IMF fails to agree on fate of boss

WASHINGTON. – The International Monetary Fund’s (IMF) board yesterday failed to agree on whether Kristalina Georgieva should remain as its managing director after a series of lengthy meetings.

Georgieva’s position has been in question since the World Bank published a report accusing her of pressuring staff to distort data.

The IMF head served as the World Bank’s chief executive, essentially its second most senior official, from January 2017 until late 2019. Georgieva denies the claims.

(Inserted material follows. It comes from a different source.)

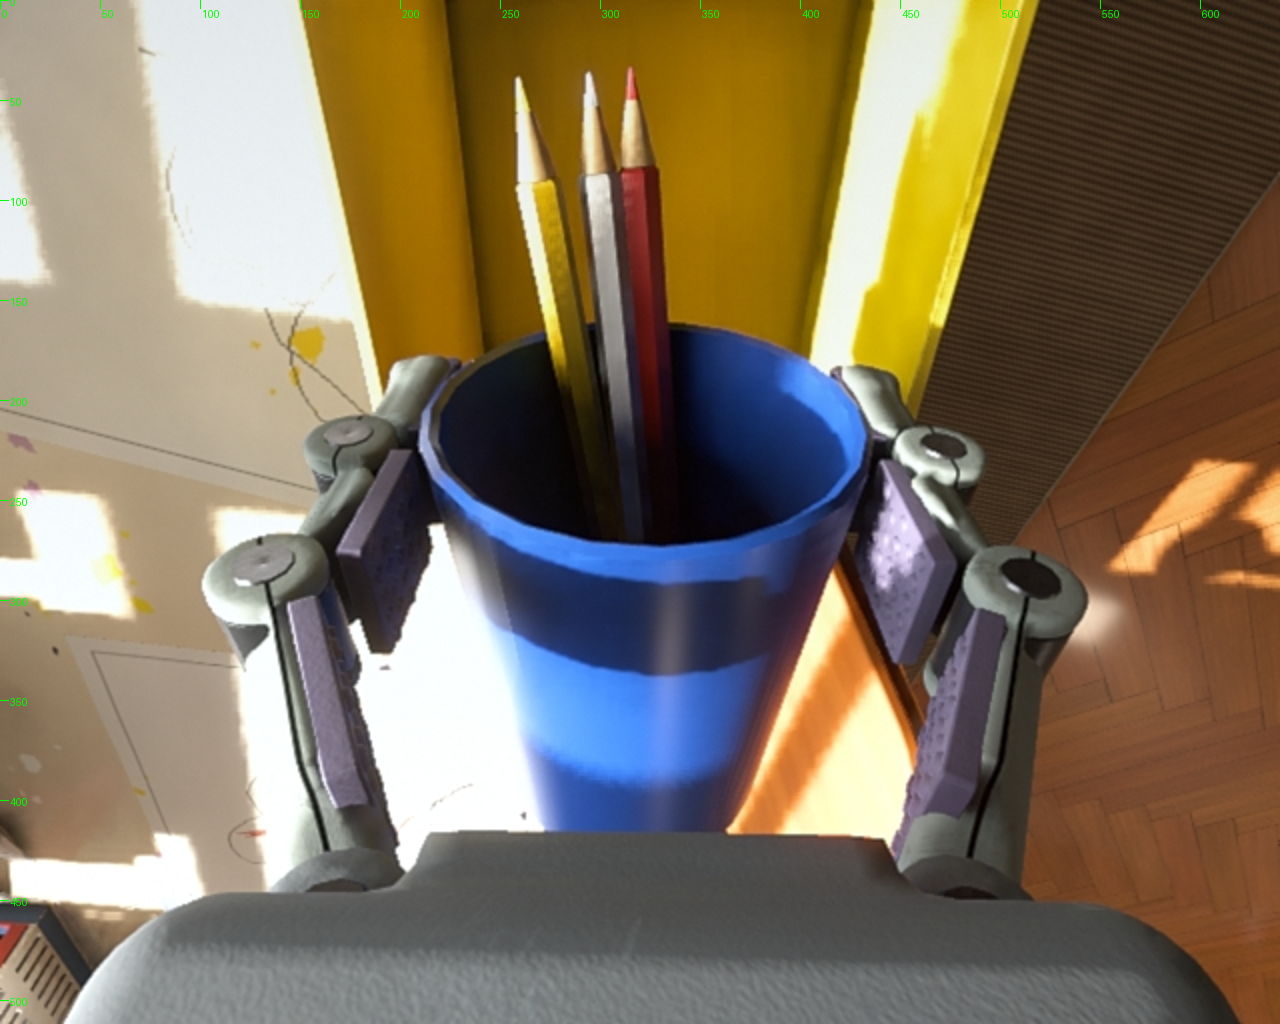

But the scandal is forming a shadow over the IMF and World Bank’s annual meetings, which take place this week from Washington, DC.

Georgieva served as chief executive of the World Bank from 2017, before joining the IMF in late 2019.

A report, prepared by the law firm WilmerHale and requested by the bank’s ethics committee, published in September said that during her time at the World Bank, “Georgieva became directly involved in efforts to improve China’s ranking [in the Doing Business Report].”

The “Doing Business” rankings are a flagship piece of annual research from the World Bank that assesses how friendly a nation is to do business in.

The report alleged that Georgieva applied “undue pressure” on bank staff at the time to make data changes to boost China’s ranking just as the bank was seeking Beijing’s support for a major capital increase.

Georgieva’s lawyer says the WilmerHale probe violated World Bank staff rules in part by denying her an opportunity to respond to the accusations, an assertion the law firm disputes.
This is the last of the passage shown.